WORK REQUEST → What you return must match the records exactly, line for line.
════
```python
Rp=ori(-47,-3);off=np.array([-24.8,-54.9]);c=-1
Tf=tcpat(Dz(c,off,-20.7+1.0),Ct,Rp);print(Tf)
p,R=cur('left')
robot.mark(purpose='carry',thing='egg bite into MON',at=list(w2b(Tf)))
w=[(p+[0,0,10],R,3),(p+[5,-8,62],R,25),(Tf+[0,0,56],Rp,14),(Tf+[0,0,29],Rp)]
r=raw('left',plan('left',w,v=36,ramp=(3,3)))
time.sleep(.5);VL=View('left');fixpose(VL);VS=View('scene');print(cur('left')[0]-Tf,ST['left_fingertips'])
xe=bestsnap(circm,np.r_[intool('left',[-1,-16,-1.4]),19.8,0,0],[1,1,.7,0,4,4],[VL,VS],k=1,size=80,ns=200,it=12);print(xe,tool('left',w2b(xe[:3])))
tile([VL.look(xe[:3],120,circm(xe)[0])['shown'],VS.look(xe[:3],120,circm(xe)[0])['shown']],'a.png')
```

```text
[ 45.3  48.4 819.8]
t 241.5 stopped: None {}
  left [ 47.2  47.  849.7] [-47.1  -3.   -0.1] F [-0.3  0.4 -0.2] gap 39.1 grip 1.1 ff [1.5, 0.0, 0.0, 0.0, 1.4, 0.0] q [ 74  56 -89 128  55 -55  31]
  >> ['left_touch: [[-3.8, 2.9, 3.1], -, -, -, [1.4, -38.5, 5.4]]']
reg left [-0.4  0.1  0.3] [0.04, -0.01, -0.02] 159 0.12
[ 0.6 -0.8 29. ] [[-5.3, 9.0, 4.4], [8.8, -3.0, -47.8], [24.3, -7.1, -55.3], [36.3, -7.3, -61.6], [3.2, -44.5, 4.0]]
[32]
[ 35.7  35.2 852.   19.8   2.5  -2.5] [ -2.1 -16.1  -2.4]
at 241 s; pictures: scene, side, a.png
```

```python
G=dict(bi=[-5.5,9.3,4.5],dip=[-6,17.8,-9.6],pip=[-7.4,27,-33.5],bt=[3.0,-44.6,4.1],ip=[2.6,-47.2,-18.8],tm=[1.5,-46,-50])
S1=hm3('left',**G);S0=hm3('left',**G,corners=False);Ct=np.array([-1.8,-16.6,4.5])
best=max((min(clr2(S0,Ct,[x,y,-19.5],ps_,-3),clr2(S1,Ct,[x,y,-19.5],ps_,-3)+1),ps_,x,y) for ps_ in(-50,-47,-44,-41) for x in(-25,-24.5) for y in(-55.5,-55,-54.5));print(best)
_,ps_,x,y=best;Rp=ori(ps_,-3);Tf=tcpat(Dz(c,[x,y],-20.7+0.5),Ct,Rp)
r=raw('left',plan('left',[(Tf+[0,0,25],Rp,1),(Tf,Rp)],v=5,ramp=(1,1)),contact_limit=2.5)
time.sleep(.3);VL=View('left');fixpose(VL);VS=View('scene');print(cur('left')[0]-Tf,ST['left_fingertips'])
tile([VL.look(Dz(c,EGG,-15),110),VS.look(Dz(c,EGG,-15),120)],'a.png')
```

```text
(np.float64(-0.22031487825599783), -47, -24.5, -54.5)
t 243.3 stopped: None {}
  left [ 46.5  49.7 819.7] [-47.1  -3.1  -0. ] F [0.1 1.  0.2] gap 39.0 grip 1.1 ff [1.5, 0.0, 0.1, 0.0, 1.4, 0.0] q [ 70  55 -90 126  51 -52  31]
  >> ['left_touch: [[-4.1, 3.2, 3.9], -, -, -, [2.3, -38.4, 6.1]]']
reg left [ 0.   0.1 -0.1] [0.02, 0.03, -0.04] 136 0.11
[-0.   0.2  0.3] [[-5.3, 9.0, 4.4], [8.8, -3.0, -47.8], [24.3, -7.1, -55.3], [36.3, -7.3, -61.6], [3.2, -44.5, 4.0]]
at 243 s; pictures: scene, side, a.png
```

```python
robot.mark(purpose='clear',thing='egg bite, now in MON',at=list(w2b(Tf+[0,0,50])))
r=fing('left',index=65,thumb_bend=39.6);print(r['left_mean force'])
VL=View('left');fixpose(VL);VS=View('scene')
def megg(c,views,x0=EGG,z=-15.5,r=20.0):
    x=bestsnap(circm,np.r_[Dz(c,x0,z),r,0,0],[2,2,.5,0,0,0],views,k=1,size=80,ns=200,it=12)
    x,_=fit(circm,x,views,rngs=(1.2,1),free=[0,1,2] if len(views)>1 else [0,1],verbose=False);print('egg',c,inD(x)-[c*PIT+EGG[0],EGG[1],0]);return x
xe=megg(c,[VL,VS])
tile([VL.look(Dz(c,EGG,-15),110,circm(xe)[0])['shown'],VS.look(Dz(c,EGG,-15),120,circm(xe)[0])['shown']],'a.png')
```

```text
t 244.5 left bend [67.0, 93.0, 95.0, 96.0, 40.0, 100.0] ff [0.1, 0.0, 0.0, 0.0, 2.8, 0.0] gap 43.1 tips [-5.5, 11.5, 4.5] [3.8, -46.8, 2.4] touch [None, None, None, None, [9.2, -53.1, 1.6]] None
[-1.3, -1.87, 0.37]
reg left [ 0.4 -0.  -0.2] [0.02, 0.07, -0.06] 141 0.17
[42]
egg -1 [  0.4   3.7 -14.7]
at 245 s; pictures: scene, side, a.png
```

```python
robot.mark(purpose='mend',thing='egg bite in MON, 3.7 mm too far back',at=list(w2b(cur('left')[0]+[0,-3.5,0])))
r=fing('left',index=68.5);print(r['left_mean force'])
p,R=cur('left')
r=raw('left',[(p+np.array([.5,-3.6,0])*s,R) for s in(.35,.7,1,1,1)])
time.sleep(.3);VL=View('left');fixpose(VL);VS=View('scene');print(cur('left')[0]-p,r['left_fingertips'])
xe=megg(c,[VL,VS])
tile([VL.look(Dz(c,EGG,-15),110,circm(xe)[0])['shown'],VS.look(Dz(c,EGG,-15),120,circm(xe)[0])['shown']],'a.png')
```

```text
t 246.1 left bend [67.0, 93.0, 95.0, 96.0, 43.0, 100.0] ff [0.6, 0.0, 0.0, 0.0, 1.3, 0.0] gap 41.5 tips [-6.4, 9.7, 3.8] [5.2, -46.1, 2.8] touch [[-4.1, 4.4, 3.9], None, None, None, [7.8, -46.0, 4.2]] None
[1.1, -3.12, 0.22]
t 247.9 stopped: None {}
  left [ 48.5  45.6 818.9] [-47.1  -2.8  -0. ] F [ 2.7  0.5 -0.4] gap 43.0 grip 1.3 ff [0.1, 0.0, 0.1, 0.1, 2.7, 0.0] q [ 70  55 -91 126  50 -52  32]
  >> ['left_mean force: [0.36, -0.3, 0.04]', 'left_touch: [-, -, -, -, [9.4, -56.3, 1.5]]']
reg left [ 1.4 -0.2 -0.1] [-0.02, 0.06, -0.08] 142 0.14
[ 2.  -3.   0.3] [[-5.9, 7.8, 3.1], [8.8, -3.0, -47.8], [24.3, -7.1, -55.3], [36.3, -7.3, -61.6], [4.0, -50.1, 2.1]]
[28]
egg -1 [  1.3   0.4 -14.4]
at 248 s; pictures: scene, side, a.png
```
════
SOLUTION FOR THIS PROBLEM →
```python
Rp=ori(-47,-3);off=np.array([-24.8,-54.9]);c=-1
Tf=tcpat(Dz(c,off,-20.7+1.0),Ct,Rp);print(Tf)
p,R=cur('left')
robot.mark(purpose='carry',thing='egg bite into MON',at=list(w2b(Tf)))
w=[(p+[0,0,10],R,3),(p+[5,-8,62],R,25),(Tf+[0,0,56],Rp,14),(Tf+[0,0,29],Rp)]
r=raw('left',plan('left',w,v=36,ramp=(3,3)))
time.sleep(.5);VL=View('left');fixpose(VL);VS=View('scene');print(cur('left')[0]-Tf,ST['left_fingertips'])
xe=bestsnap(circm,np.r_[intool('left',[-1,-16,-1.4]),19.8,0,0],[1,1,.7,0,4,4],[VL,VS],k=1,size=80,ns=200,it=12);print(xe,tool('left',w2b(xe[:3])))
tile([VL.look(xe[:3],120,circm(xe)[0])['shown'],VS.look(xe[:3],120,circm(xe)[0])['shown']],'a.png')
```

```text
[ 45.3  48.4 819.8]
t 241.5 stopped: None {}
  left [ 47.2  47.  849.7] [-47.1  -3.   -0.1] F [-0.3  0.4 -0.2] gap 39.1 grip 1.1 ff [1.5, 0.0, 0.0, 0.0, 1.4, 0.0] q [ 74  56 -89 128  55 -55  31]
  >> ['left_touch: [[-3.8, 2.9, 3.1], -, -, -, [1.4, -38.5, 5.4]]']
reg left [-0.4  0.1  0.3] [0.04, -0.01, -0.02] 159 0.12
[ 0.6 -0.8 29. ] [[-5.3, 9.0, 4.4], [8.8, -3.0, -47.8], [24.3, -7.1, -55.3], [36.3, -7.3, -61.6], [3.2, -44.5, 4.0]]
[32]
[ 35.7  35.2 852.   19.8   2.5  -2.5] [ -2.1 -16.1  -2.4]
at 241 s; pictures: scene, side, a.png
```

```python
G=dict(bi=[-5.5,9.3,4.5],dip=[-6,17.8,-9.6],pip=[-7.4,27,-33.5],bt=[3.0,-44.6,4.1],ip=[2.6,-47.2,-18.8],tm=[1.5,-46,-50])
S1=hm3('left',**G);S0=hm3('left',**G,corners=False);Ct=np.array([-1.8,-16.6,4.5])
best=max((min(clr2(S0,Ct,[x,y,-19.5],ps_,-3),clr2(S1,Ct,[x,y,-19.5],ps_,-3)+1),ps_,x,y) for ps_ in(-50,-47,-44,-41) for x in(-25,-24.5) for y in(-55.5,-55,-54.5));print(best)
_,ps_,x,y=best;Rp=ori(ps_,-3);Tf=tcpat(Dz(c,[x,y],-20.7+0.5),Ct,Rp)
r=raw('left',plan('left',[(Tf+[0,0,25],Rp,1),(Tf,Rp)],v=5,ramp=(1,1)),contact_limit=2.5)
time.sleep(.3);VL=View('left');fixpose(VL);VS=View('scene');print(cur('left')[0]-Tf,ST['left_fingertips'])
tile([VL.look(Dz(c,EGG,-15),110),VS.look(Dz(c,EGG,-15),120)],'a.png')
```

```text
(np.float64(-0.22031487825599783), -47, -24.5, -54.5)
t 243.3 stopped: None {}
  left [ 46.5  49.7 819.7] [-47.1  -3.1  -0. ] F [0.1 1.  0.2] gap 39.0 grip 1.1 ff [1.5, 0.0, 0.1, 0.0, 1.4, 0.0] q [ 70  55 -90 126  51 -52  31]
  >> ['left_touch: [[-4.1, 3.2, 3.9], -, -, -, [2.3, -38.4, 6.1]]']
reg left [ 0.   0.1 -0.1] [0.02, 0.03, -0.04] 136 0.11
[-0.   0.2  0.3] [[-5.3, 9.0, 4.4], [8.8, -3.0, -47.8], [24.3, -7.1, -55.3], [36.3, -7.3, -61.6], [3.2, -44.5, 4.0]]
at 243 s; pictures: scene, side, a.png
```

```python
robot.mark(purpose='clear',thing='egg bite, now in MON',at=list(w2b(Tf+[0,0,50])))
r=fing('left',index=65,thumb_bend=39.6);print(r['left_mean force'])
VL=View('left');fixpose(VL);VS=View('scene')
def megg(c,views,x0=EGG,z=-15.5,r=20.0):
    x=bestsnap(circm,np.r_[Dz(c,x0,z),r,0,0],[2,2,.5,0,0,0],views,k=1,size=80,ns=200,it=12)
    x,_=fit(circm,x,views,rngs=(1.2,1),free=[0,1,2] if len(views)>1 else [0,1],verbose=False);print('egg',c,inD(x)-[c*PIT+EGG[0],EGG[1],0]);return x
xe=megg(c,[VL,VS])
tile([VL.look(Dz(c,EGG,-15),110,circm(xe)[0])['shown'],VS.look(Dz(c,EGG,-15),120,circm(xe)[0])['shown']],'a.png')
```

```text
t 244.5 left bend [67.0, 93.0, 95.0, 96.0, 40.0, 100.0] ff [0.1, 0.0, 0.0, 0.0, 2.8, 0.0] gap 43.1 tips [-5.5, 11.5, 4.5] [3.8, -46.8, 2.4] touch [None, None, None, None, [9.2, -53.1, 1.6]] None
[-1.3, -1.87, 0.37]
reg left [ 0.4 -0.  -0.2] [0.02, 0.07, -0.06] 141 0.17
[42]
egg -1 [  0.4   3.7 -14.7]
at 245 s; pictures: scene, side, a.png
```

```python
robot.mark(purpose='mend',thing='egg bite in MON, 3.7 mm too far back',at=list(w2b(cur('left')[0]+[0,-3.5,0])))
r=fing('left',index=68.5);print(r['left_mean force'])
p,R=cur('left')
r=raw('left',[(p+np.array([.5,-3.6,0])*s,R) for s in(.35,.7,1,1,1)])
time.sleep(.3);VL=View('left');fixpose(VL);VS=View('scene');print(cur('left')[0]-p,r['left_fingertips'])
xe=megg(c,[VL,VS])
tile([VL.look(Dz(c,EGG,-15),110,circm(xe)[0])['shown'],VS.look(Dz(c,EGG,-15),120,circm(xe)[0])['shown']],'a.png')
```

```text
t 246.1 left bend [67.0, 93.0, 95.0, 96.0, 43.0, 100.0] ff [0.6, 0.0, 0.0, 0.0, 1.3, 0.0] gap 41.5 tips [-6.4, 9.7, 3.8] [5.2, -46.1, 2.8] touch [[-4.1, 4.4, 3.9], None, None, None, [7.8, -46.0, 4.2]] None
[1.1, -3.12, 0.22]
t 247.9 stopped: None {}
  left [ 48.5  45.6 818.9] [-47.1  -2.8  -0. ] F [ 2.7  0.5 -0.4] gap 43.0 grip 1.3 ff [0.1, 0.0, 0.1, 0.1, 2.7, 0.0] q [ 70  55 -91 126  50 -52  32]
  >> ['left_mean force: [0.36, -0.3, 0.04]', 'left_touch: [-, -, -, -, [9.4, -56.3, 1.5]]']
reg left [ 1.4 -0.2 -0.1] [-0.02, 0.06, -0.08] 142 0.14
[ 2.  -3.   0.3] [[-5.9, 7.8, 3.1], [8.8, -3.0, -47.8], [24.3, -7.1, -55.3], [36.3, -7.3, -61.6], [4.0, -50.1, 2.1]]
[28]
egg -1 [  1.3   0.4 -14.4]
at 248 s; pictures: scene, side, a.png
```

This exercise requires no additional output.